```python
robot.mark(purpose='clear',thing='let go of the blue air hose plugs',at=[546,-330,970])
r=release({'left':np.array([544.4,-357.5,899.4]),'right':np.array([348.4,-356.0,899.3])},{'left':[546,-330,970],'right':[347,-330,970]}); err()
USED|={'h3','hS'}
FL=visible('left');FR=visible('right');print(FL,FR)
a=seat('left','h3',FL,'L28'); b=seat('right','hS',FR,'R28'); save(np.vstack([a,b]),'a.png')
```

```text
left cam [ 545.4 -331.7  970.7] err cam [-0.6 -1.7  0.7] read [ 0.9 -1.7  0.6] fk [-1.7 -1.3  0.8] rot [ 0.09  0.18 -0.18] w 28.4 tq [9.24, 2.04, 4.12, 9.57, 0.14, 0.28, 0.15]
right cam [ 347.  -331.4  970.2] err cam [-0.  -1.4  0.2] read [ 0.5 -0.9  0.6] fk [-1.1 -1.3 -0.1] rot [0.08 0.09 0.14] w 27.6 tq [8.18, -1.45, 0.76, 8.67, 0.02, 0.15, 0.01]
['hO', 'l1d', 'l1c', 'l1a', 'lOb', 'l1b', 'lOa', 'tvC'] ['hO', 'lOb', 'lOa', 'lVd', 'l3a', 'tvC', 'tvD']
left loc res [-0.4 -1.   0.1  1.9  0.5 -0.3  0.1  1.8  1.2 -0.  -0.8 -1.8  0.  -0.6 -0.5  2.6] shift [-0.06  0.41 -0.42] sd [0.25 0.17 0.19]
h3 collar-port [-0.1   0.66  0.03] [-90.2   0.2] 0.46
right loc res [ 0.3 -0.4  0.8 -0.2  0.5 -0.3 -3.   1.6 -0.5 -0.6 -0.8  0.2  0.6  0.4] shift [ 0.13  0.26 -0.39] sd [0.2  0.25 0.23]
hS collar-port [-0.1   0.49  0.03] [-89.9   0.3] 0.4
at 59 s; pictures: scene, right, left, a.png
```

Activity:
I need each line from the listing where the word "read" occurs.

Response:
left cam [ 545.4 -331.7  970.7] err cam [-0.6 -1.7  0.7] read [ 0.9 -1.7  0.6] fk [-1.7 -1.3  0.8] rot [ 0.09  0.18 -0.18] w 28.4 tq [9.24, 2.04, 4.12, 9.57, 0.14, 0.28, 0.15]
right cam [ 347.  -331.4  970.2] err cam [-0.  -1.4  0.2] read [ 0.5 -0.9  0.6] fk [-1.1 -1.3 -0.1] rot [0.08 0.09 0.14] w 27.6 tq [8.18, -1.45, 0.76, 8.67, 0.02, 0.15, 0.01]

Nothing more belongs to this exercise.